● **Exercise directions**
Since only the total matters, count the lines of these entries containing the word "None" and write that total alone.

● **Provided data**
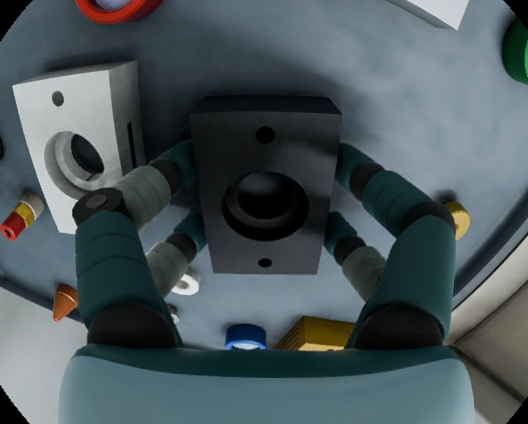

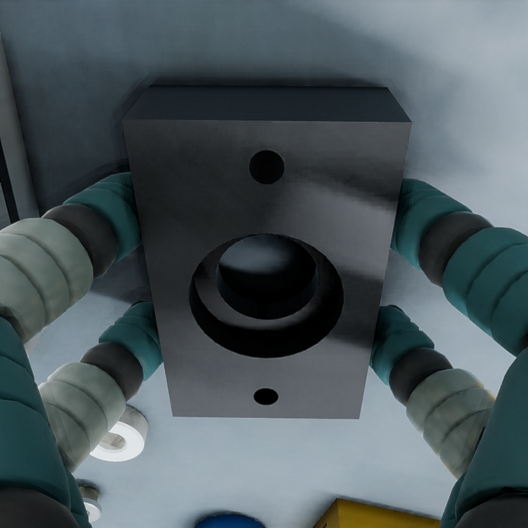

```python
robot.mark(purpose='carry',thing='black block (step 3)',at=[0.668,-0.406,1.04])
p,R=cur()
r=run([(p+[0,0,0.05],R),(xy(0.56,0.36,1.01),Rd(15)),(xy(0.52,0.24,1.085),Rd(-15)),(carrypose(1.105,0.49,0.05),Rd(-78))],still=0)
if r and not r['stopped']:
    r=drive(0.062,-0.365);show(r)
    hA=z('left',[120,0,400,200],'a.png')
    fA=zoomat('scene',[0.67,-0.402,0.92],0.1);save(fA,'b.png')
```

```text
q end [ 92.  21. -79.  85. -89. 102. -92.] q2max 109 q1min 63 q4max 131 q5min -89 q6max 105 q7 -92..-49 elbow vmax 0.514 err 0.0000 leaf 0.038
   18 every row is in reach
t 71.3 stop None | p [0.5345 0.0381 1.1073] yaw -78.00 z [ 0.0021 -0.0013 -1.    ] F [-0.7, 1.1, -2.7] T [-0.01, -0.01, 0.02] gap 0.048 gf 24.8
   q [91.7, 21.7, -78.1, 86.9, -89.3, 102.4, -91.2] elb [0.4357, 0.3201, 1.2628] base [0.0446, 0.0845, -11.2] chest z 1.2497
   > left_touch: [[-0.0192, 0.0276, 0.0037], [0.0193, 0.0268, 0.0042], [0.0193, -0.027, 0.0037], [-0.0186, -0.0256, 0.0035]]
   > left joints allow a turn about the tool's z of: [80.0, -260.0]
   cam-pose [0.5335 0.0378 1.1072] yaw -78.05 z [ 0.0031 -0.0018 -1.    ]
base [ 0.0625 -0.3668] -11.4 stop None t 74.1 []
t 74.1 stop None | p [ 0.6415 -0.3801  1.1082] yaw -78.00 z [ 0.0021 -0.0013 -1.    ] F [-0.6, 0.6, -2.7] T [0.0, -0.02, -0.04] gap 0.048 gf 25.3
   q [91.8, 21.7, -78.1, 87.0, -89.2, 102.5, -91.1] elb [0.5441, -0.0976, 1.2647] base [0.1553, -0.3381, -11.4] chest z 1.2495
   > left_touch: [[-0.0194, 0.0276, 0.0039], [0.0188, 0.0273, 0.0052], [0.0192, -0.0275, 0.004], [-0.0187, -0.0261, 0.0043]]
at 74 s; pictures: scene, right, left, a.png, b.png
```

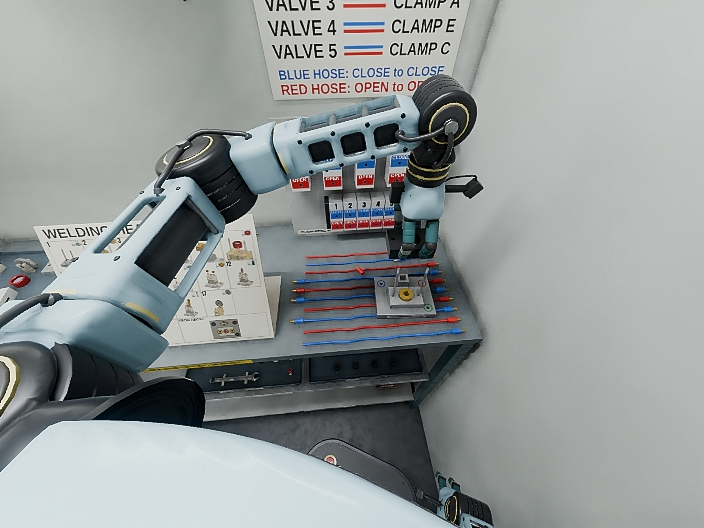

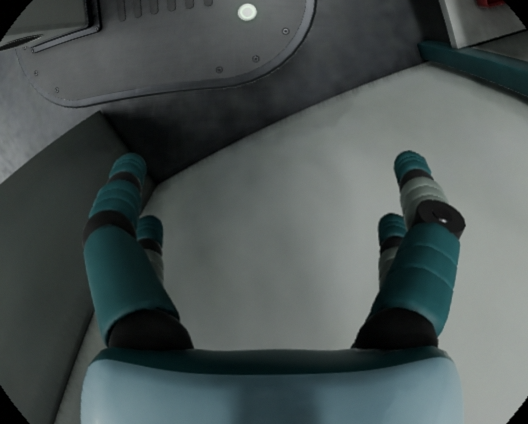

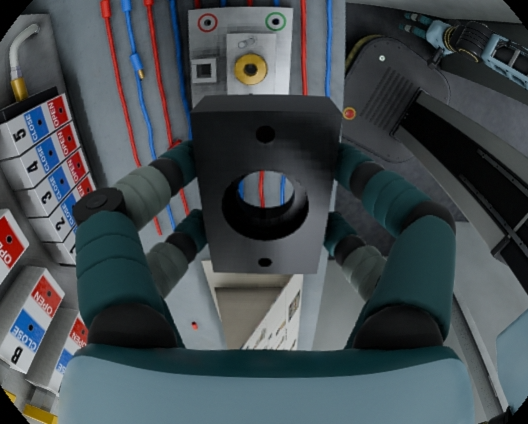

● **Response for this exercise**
3